WHEREAS, Lancia and SCIO (the “Parties”) executed an agreement of separation, waiver, and release on December 4, 2012; and
WHEREAS, this document amends the agreement of separation, waiver, and release executed on December 4, 2012.
NOW, THEREFORE, the December 4, 2012 Agreement is amended as follows:
1. The Parties enter in a mutual release of all claims, known and unknown, related to Lancia’s employment, possession of diamonds and stones, and severance from the Company.
2. Lancia acknowledges the severance amount paid to date ($101,838.00) serves as consideration for the Agreement and this Amendment, and that any amounts received by Lancia represent valuable consideration for the Agreement and this Amendment.
3. Lancia agrees to provide statements as to the possession of various company property as described below.
4. No additional consideration or payment will be owed by SCIO to Lancia under either this Amendment or the original Agreement. The amount paid by SCIO to Lancia to date is considered fulfillment of all any and all amounts in the Agreement or any other agreement between SCIO and Lancia.
5. Lancia will provide a written statement confirming his return of all Company property in his possession, including all diamonds and all polished and unpolished stones prior to the execution of this agreement.
6. Lancia will affirm in writing that any diamonds or stones in his possession were obtained as a part of the conditions of his prior employment with SCIO prior to the execution of this agreement.

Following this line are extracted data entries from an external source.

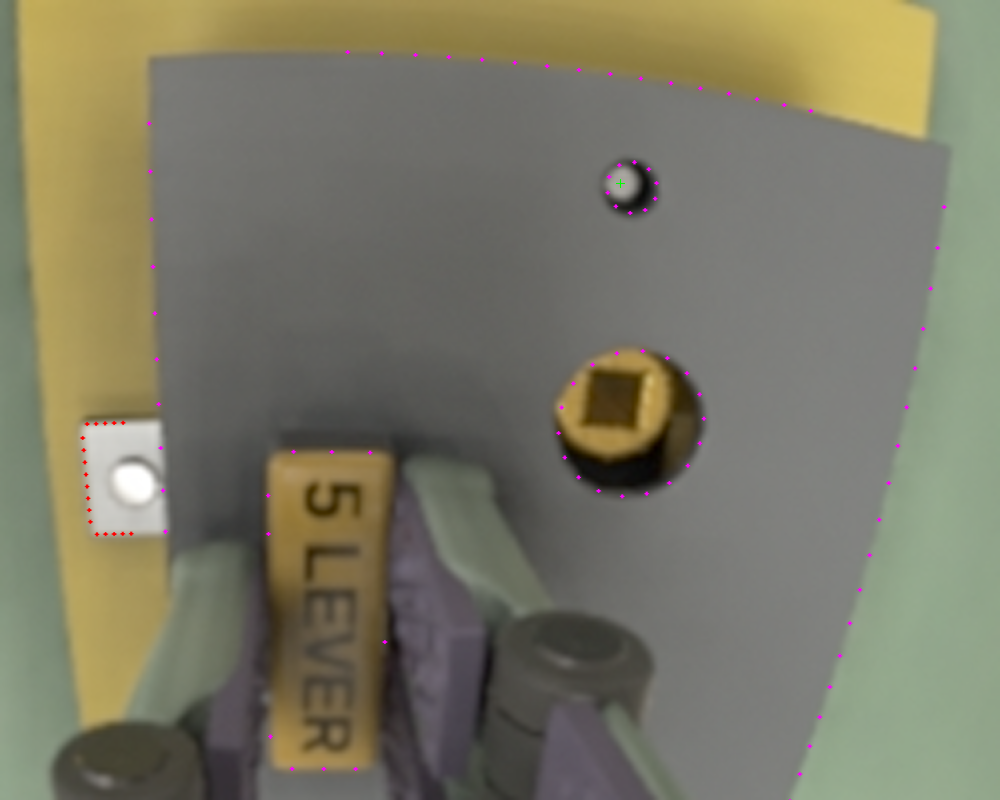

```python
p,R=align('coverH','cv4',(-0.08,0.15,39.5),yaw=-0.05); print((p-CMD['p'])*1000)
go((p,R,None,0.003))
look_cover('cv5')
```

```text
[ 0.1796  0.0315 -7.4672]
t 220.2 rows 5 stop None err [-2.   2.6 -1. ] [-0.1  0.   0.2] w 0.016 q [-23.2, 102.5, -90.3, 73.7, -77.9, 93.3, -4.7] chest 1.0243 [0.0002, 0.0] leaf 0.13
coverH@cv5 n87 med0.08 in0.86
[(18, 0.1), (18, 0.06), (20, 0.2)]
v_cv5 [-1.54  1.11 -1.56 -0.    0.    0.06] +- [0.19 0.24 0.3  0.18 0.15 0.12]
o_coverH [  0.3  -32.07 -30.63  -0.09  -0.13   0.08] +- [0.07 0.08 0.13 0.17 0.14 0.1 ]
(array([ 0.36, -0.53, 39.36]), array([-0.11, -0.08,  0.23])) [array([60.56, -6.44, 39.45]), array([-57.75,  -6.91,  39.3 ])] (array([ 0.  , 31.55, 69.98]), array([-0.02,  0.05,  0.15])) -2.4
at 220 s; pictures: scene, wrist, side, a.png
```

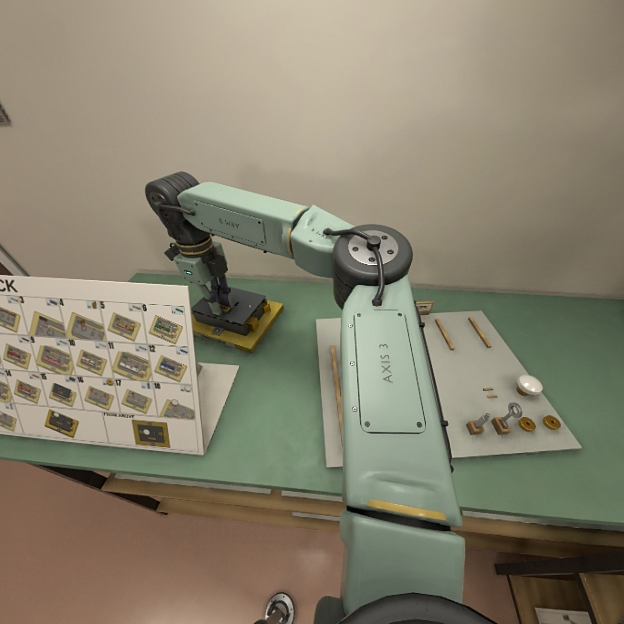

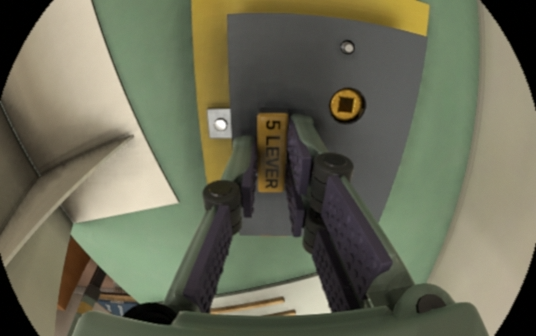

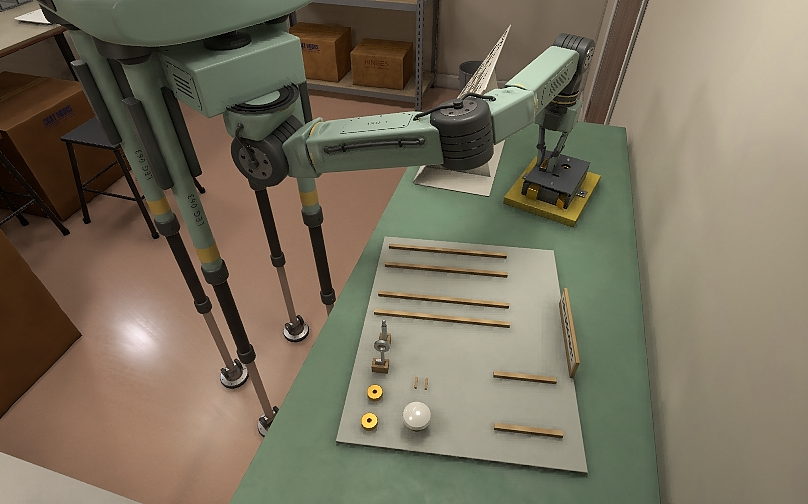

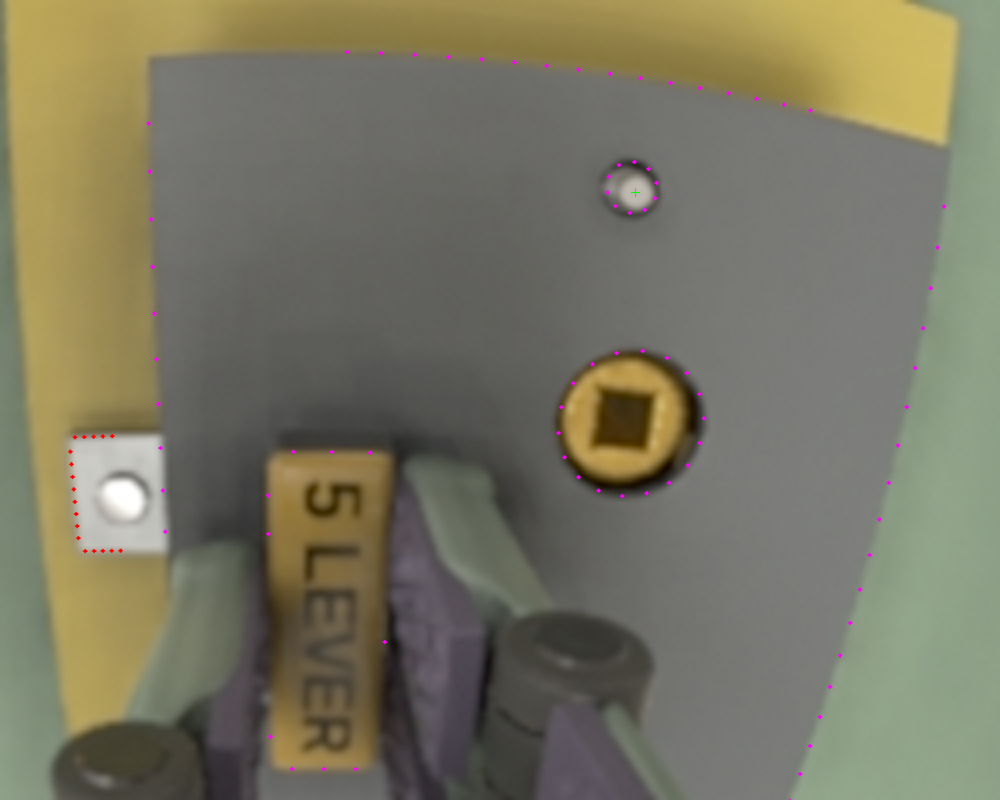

7. Lancia will provide a written statement as to his knowledge of the location of any other stone not registered in the Company inventory during his employment with SCIO prior to the execution of this agreement.
8. Other than the foregoing Amendment as to the amount of severance payment (i.e., that all consideration has been paid to Lancia under the Agreement and this Amendment) and the affirmative statement of Lancia, the Parties agree that all other provisions of the Agreement remain in force and effect, and that this Amendment is not intended to alter the Agreement in any way other than as specifically referenced herein:
9. Specifically, this Amendment does not alter or amend the Parties agreements regarding the stock in the possession of Mr. Lancia.

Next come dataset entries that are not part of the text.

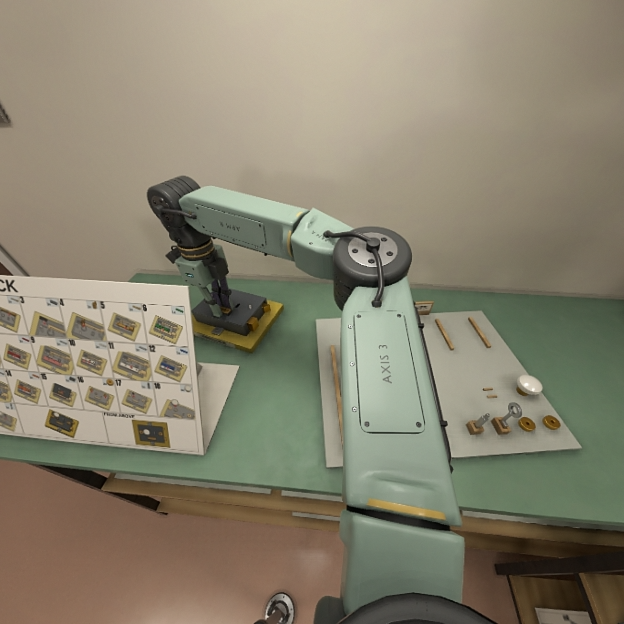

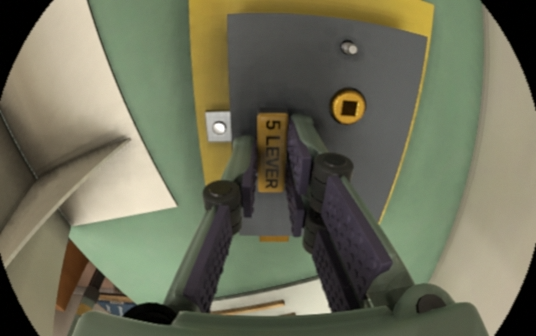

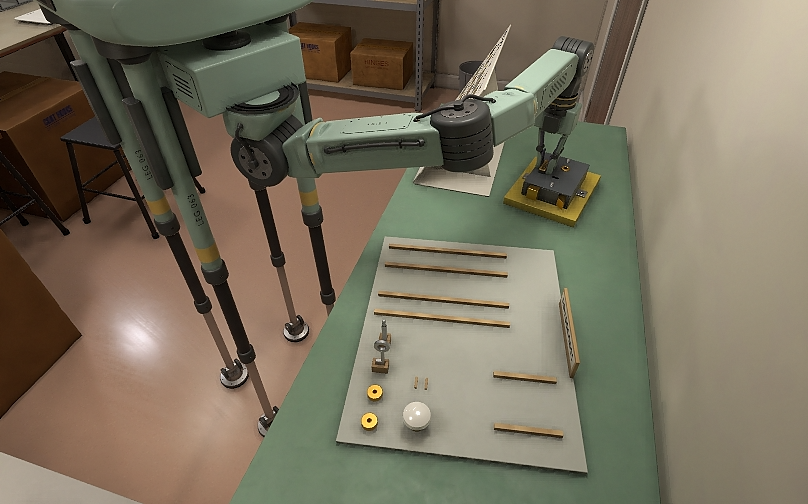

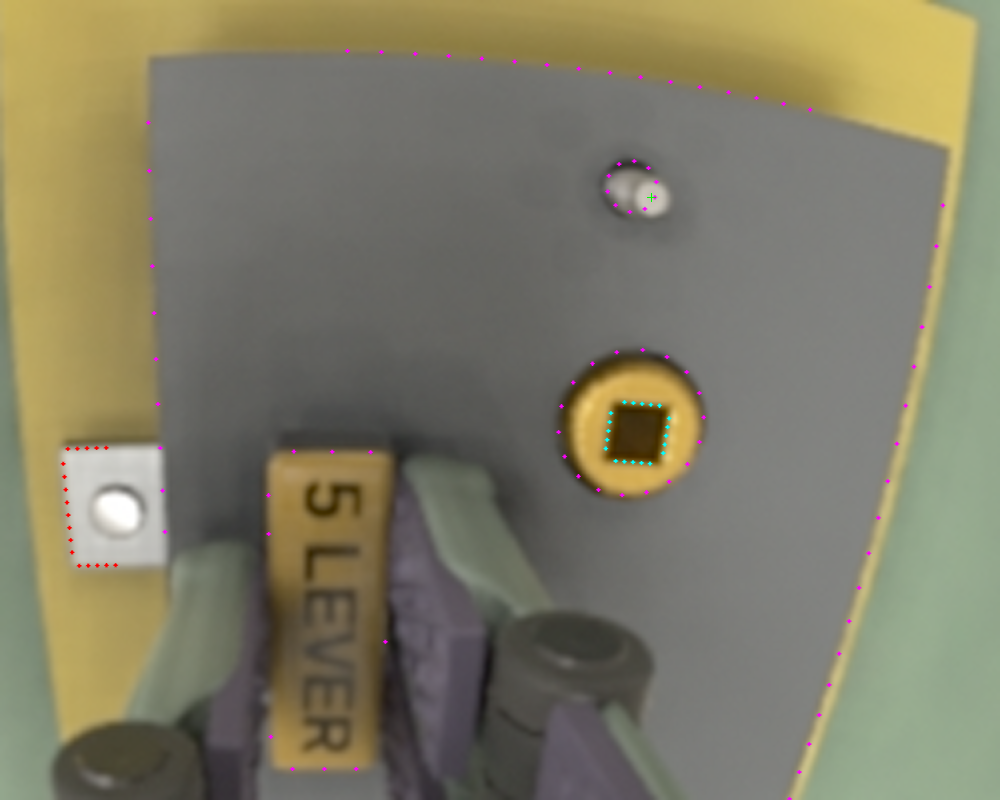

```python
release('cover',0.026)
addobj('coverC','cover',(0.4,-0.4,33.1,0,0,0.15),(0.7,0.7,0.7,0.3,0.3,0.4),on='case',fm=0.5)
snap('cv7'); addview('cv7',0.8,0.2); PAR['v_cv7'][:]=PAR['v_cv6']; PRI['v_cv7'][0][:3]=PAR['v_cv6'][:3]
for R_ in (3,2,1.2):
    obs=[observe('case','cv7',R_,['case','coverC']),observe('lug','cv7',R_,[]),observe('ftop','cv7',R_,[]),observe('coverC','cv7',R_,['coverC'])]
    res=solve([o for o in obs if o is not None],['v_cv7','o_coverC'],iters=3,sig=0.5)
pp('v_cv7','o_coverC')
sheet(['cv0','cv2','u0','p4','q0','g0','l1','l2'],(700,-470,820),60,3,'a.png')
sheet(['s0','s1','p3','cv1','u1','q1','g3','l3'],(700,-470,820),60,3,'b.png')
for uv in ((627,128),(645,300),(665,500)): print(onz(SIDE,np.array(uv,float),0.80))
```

10. SCIO will take all reasonable actions necessary to facilitate the legal transfer or sale of SCIO common stock owned by Mr. Lancia pursuant to Rule 144 promulgated under the Securities Act of 1933, as amended. Such actions may include providing SCIO’s transfer agent with opinions or certifications regarding SCIO as may be reasonably necessary to comply with the requirements of Rule 144.
IN WITNESS WHEREOF, the aforesaid Parties, intending to be legally bound, hereby have executed this First Amendment to Agreement of Separation, Waiver, and Release Agreement.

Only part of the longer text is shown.